Since the shared secret is only used for one session, assuming the hash function is a random oracle, no keystream is ever used twice.

This construction, like all stream ciphers, will cycle and produce the same key stream.

All that has to happen is $p_i$ has to equal any of the previously observed output blocks and we'll have a cycle.

If the hash is $n$-bits wide then we can expect this to occur after approximately $2^{n/2}$ blocks by the birthday paradox. The precise size of the cycle will vary from key to key.

This is kind of a problem. Some keys could have much smaller cycles than others. At its extreme, SHA-3 could have a fixed point where by SHA-3(x) = x. The cycle length would thus be one if we were unlucky enough to hit upon this value. Note that fixed points like this can absolutely occur under the random oracle model, although it is rather unlikely.

You can fix this by introducing a counter in to your state update function.

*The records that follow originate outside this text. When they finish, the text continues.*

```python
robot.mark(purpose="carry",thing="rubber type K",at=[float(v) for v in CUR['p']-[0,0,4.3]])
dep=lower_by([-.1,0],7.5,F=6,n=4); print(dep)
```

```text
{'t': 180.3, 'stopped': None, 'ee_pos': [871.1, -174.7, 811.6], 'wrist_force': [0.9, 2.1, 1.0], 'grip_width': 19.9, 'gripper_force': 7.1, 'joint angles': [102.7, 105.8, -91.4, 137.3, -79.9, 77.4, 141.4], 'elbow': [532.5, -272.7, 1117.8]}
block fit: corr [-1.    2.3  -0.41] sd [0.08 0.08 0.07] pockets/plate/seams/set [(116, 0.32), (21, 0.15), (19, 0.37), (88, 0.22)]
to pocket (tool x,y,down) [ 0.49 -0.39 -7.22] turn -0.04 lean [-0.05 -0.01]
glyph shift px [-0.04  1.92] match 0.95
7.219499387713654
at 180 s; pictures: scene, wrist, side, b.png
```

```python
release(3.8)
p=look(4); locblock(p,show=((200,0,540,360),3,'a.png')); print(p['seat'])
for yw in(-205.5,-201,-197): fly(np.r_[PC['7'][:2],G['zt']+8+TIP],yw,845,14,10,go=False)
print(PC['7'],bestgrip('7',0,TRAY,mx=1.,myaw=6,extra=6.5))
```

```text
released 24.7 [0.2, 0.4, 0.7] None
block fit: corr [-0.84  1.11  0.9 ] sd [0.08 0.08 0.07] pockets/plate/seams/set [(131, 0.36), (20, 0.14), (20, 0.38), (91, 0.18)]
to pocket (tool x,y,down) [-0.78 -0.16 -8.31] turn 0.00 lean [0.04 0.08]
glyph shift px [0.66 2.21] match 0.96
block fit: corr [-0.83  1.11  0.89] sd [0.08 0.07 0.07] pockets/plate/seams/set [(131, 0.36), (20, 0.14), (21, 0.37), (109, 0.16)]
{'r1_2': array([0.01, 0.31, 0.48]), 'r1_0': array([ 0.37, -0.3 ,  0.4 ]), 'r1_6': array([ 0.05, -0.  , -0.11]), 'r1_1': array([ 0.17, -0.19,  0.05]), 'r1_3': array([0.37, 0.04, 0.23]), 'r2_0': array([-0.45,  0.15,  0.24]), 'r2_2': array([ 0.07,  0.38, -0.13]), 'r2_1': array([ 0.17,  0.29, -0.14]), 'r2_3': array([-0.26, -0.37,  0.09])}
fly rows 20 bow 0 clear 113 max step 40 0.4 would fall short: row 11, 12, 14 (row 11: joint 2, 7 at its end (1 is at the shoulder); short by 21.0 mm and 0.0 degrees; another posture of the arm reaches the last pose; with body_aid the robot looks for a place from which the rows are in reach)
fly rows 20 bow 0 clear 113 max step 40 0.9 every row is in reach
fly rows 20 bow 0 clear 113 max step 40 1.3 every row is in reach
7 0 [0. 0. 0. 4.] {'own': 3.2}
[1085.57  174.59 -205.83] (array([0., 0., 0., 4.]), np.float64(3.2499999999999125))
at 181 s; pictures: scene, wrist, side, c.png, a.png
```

Each input to the hash would be unique.

Under the random oracle model, the oracle would choose an $n$-bit hash output uniformly at random for each iteration of the state update function. This is because it never sees the same input message twice; the oracle never gets the chance to return a previously seen state.

In theory, you'd now be back to perfect secrecy. The oracle is now flipping fair coins for each bit of the message, which is analogous to the set-up we see the in the OTP.

This is just an academic point though. Obviously, in reality no hash is a random oracle. The security just reduces to the security of the underlying hash.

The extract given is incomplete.